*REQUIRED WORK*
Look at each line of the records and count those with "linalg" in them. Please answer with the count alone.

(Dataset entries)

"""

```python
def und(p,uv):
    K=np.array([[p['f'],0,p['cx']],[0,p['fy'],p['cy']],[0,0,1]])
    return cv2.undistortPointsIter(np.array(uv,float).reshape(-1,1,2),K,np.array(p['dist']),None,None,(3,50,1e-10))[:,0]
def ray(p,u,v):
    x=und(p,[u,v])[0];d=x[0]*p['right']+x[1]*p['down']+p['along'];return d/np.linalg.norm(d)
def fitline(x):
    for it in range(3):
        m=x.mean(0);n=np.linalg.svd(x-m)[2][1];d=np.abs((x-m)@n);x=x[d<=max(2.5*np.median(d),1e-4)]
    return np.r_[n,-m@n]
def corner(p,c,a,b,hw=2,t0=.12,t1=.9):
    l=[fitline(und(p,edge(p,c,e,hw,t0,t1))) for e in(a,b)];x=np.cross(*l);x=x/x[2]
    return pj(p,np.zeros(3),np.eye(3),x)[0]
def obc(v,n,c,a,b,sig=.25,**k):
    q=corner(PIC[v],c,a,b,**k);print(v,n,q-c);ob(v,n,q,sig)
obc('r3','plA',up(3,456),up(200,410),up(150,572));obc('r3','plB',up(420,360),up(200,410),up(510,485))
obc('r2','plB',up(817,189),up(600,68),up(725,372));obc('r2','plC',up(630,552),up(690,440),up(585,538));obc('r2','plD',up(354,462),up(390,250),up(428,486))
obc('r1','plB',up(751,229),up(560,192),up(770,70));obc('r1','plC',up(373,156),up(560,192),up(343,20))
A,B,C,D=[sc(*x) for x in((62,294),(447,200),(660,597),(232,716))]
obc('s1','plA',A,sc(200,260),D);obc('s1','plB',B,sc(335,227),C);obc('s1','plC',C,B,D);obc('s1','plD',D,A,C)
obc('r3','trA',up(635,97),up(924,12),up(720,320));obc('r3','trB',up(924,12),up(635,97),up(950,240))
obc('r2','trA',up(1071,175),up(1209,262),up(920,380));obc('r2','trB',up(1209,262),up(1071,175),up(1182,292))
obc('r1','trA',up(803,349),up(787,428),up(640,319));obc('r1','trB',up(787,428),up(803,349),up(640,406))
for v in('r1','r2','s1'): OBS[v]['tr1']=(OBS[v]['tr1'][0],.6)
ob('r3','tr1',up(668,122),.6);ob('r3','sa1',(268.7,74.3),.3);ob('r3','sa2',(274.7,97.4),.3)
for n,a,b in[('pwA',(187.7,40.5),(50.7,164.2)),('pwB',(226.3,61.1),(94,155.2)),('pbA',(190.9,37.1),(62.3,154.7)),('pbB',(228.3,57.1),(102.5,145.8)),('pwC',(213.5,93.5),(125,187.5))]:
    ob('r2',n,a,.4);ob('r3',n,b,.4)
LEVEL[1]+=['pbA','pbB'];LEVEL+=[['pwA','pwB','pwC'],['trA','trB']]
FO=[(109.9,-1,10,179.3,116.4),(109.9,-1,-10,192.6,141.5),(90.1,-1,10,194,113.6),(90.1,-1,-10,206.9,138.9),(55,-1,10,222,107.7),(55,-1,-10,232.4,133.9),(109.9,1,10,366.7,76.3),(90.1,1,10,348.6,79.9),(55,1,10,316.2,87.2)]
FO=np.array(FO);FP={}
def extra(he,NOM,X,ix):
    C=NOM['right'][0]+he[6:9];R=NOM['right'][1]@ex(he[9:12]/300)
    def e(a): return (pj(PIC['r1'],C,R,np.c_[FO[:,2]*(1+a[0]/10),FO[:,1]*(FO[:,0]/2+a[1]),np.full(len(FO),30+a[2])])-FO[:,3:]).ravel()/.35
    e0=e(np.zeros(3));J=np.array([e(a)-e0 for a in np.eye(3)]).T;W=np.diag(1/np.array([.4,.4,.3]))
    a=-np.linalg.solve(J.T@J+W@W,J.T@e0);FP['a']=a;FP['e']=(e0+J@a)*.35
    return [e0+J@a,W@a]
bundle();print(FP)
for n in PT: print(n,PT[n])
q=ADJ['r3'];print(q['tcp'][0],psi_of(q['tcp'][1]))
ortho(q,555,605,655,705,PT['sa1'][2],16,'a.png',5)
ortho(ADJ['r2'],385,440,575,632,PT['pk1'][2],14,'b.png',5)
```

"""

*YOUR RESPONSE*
3